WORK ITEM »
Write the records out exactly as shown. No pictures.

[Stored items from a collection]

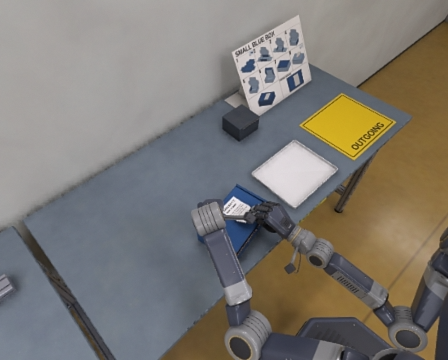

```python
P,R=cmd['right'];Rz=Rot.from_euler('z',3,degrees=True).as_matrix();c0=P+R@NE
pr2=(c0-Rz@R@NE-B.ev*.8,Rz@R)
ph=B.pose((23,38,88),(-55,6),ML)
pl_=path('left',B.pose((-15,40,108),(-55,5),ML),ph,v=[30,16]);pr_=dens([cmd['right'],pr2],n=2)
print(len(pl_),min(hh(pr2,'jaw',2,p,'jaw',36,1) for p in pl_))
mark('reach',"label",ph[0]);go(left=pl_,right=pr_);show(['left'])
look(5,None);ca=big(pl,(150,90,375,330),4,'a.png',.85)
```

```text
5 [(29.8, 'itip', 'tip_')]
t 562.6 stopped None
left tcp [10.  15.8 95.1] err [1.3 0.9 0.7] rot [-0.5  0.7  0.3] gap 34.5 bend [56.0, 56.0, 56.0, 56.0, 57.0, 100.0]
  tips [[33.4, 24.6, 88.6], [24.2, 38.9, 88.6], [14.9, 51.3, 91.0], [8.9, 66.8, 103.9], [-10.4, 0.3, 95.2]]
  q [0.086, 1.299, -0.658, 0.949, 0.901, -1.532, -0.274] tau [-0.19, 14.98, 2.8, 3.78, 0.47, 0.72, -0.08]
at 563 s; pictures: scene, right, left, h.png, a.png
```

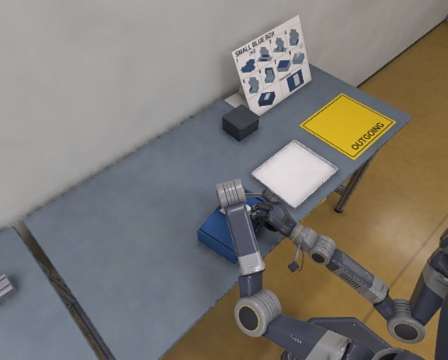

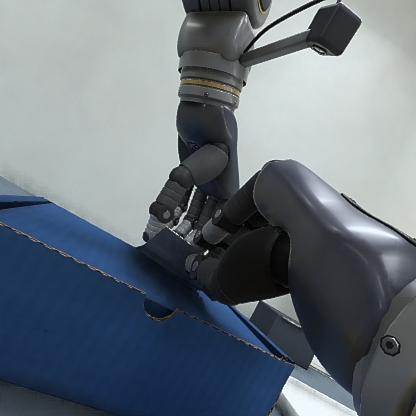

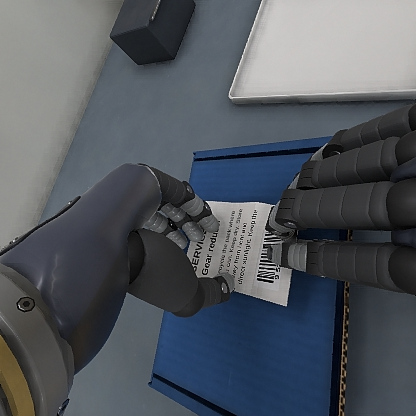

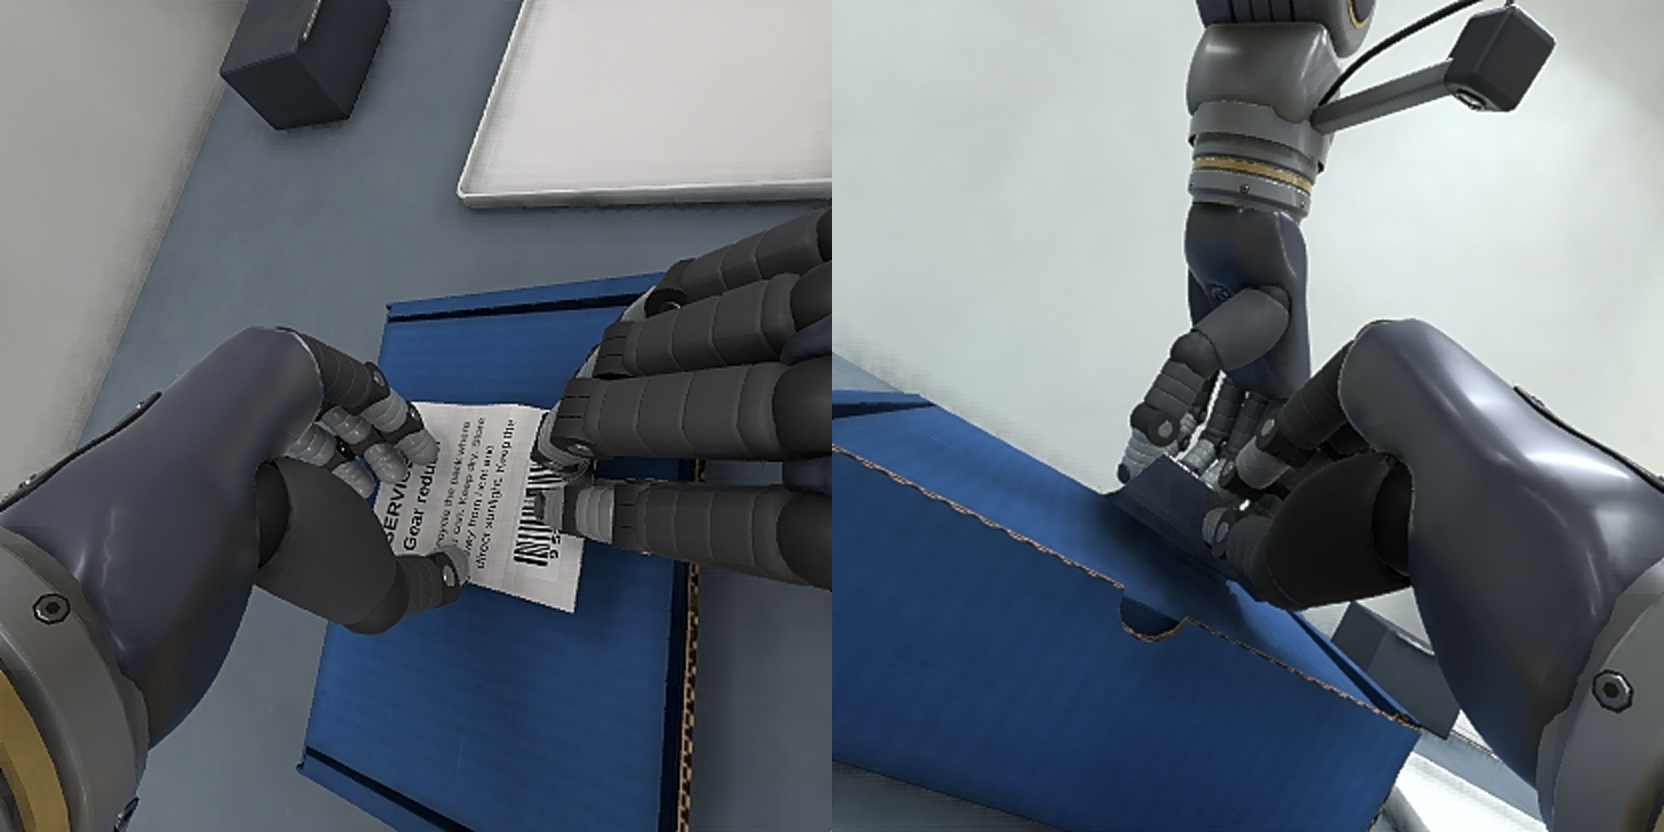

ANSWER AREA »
```python
P,R=cmd['right'];Rz=Rot.from_euler('z',3,degrees=True).as_matrix();c0=P+R@NE
pr2=(c0-Rz@R@NE-B.ev*.8,Rz@R)
ph=B.pose((23,38,88),(-55,6),ML)
pl_=path('left',B.pose((-15,40,108),(-55,5),ML),ph,v=[30,16]);pr_=dens([cmd['right'],pr2],n=2)
print(len(pl_),min(hh(pr2,'jaw',2,p,'jaw',36,1) for p in pl_))
mark('reach',"label",ph[0]);go(left=pl_,right=pr_);show(['left'])
look(5,None);ca=big(pl,(150,90,375,330),4,'a.png',.85)
```

```text
5 [(29.8, 'itip', 'tip_')]
t 562.6 stopped None
left tcp [10.  15.8 95.1] err [1.3 0.9 0.7] rot [-0.5  0.7  0.3] gap 34.5 bend [56.0, 56.0, 56.0, 56.0, 57.0, 100.0]
  tips [[33.4, 24.6, 88.6], [24.2, 38.9, 88.6], [14.9, 51.3, 91.0], [8.9, 66.8, 103.9], [-10.4, 0.3, 95.2]]
  q [0.086, 1.299, -0.658, 0.949, 0.901, -1.532, -0.274] tau [-0.19, 14.98, 2.8, 3.78, 0.47, 0.72, -0.08]
at 563 s; pictures: scene, right, left, h.png, a.png
```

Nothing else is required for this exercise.